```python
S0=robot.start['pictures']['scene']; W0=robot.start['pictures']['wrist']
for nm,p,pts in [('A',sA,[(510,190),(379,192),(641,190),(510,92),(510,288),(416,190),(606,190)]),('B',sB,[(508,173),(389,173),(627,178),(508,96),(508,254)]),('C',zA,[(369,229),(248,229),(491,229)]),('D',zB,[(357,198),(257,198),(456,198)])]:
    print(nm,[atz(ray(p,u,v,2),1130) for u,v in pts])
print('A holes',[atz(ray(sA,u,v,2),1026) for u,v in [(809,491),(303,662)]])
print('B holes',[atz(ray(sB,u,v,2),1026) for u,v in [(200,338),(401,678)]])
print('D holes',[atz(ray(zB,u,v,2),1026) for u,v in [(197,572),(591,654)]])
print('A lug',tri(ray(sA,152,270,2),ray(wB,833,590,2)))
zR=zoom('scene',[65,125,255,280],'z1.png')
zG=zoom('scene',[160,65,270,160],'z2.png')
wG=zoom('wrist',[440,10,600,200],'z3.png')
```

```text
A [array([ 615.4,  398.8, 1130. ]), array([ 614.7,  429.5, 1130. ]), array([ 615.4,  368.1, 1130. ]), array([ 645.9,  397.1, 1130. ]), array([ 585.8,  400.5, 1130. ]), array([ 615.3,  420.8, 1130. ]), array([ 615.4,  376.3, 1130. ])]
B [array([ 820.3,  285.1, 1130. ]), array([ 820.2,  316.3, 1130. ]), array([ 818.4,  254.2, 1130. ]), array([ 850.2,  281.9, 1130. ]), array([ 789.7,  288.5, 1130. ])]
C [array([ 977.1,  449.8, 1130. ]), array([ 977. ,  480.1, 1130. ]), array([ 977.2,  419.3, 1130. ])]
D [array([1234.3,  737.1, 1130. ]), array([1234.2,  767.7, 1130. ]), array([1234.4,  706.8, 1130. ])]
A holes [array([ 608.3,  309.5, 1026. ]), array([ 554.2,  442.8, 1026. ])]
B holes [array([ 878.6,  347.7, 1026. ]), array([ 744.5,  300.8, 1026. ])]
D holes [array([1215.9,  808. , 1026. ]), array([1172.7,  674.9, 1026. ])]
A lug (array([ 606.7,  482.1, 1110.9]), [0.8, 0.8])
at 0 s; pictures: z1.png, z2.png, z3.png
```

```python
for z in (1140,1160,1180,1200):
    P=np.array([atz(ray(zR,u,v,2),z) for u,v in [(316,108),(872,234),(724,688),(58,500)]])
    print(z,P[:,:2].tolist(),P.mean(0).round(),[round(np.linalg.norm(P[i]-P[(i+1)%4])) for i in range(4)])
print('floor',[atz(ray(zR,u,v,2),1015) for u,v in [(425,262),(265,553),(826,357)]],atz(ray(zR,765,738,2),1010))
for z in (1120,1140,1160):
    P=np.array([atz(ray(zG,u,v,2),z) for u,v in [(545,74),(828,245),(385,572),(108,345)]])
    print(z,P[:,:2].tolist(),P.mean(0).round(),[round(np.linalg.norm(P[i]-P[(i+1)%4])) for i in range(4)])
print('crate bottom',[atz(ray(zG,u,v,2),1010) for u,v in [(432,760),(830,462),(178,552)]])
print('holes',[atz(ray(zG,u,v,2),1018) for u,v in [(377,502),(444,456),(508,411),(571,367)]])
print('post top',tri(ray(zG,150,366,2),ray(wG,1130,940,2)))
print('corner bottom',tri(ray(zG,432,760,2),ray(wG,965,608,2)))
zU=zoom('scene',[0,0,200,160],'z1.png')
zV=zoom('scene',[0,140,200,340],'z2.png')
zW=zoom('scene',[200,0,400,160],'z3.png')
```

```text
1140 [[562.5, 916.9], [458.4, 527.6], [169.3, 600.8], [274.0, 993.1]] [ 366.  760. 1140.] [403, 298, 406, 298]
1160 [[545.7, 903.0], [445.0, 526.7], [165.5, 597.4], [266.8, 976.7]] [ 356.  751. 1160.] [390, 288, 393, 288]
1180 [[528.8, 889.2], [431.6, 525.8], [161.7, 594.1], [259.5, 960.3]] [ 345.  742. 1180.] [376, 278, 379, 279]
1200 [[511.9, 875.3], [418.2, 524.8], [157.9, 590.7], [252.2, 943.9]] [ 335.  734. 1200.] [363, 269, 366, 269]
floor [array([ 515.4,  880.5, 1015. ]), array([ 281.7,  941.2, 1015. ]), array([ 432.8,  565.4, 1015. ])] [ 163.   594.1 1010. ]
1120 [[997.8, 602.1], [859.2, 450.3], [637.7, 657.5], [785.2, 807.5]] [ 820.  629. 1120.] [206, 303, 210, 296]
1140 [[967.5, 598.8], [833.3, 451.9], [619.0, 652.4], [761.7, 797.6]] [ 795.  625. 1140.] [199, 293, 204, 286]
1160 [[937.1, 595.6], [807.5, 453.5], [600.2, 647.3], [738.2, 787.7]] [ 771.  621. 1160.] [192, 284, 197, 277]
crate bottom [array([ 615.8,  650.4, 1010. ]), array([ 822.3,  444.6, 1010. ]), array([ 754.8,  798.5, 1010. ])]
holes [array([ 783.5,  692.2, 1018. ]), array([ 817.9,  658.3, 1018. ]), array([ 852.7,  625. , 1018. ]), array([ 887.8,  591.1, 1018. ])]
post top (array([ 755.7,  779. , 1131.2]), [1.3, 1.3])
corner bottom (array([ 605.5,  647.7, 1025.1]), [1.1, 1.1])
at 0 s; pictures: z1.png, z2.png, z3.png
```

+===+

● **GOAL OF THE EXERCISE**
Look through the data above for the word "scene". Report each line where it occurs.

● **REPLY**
S0=robot.start['pictures']['scene']; W0=robot.start['pictures']['wrist']
zR=zoom('scene',[65,125,255,280],'z1.png')
zG=zoom('scene',[160,65,270,160],'z2.png')
zU=zoom('scene',[0,0,200,160],'z1.png')
zV=zoom('scene',[0,140,200,340],'z2.png')
zW=zoom('scene',[200,0,400,160],'z3.png')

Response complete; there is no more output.